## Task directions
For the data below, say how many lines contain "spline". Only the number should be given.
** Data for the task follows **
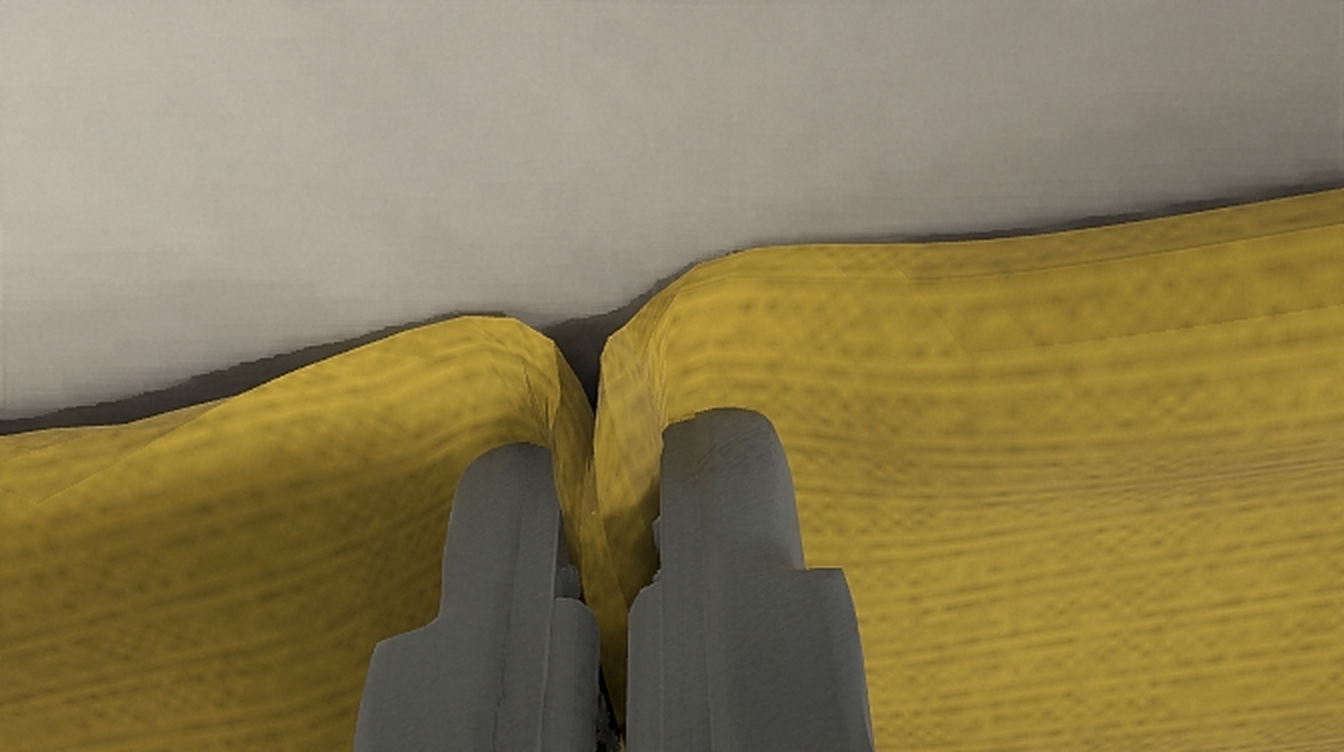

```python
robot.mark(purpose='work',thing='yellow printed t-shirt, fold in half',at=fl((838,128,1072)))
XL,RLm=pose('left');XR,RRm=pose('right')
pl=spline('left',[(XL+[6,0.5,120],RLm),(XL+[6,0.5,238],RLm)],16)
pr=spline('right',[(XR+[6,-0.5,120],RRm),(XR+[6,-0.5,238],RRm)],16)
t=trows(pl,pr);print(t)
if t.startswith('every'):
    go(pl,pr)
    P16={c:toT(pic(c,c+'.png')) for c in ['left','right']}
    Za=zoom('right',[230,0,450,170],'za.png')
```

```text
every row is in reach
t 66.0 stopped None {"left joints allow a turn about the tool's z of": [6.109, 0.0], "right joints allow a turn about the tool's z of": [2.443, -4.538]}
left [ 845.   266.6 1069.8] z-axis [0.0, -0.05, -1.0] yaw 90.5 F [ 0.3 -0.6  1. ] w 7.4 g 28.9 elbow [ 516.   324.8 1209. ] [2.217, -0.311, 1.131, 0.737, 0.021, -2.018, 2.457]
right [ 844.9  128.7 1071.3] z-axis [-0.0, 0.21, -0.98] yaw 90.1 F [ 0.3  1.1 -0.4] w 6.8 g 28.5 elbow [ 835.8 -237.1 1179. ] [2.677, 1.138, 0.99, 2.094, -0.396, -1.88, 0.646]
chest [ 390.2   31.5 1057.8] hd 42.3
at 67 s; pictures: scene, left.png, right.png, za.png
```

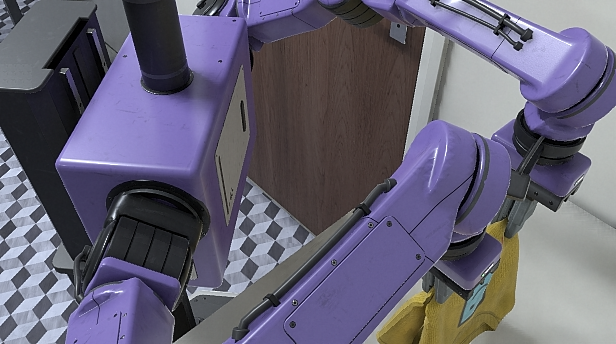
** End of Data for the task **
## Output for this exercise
2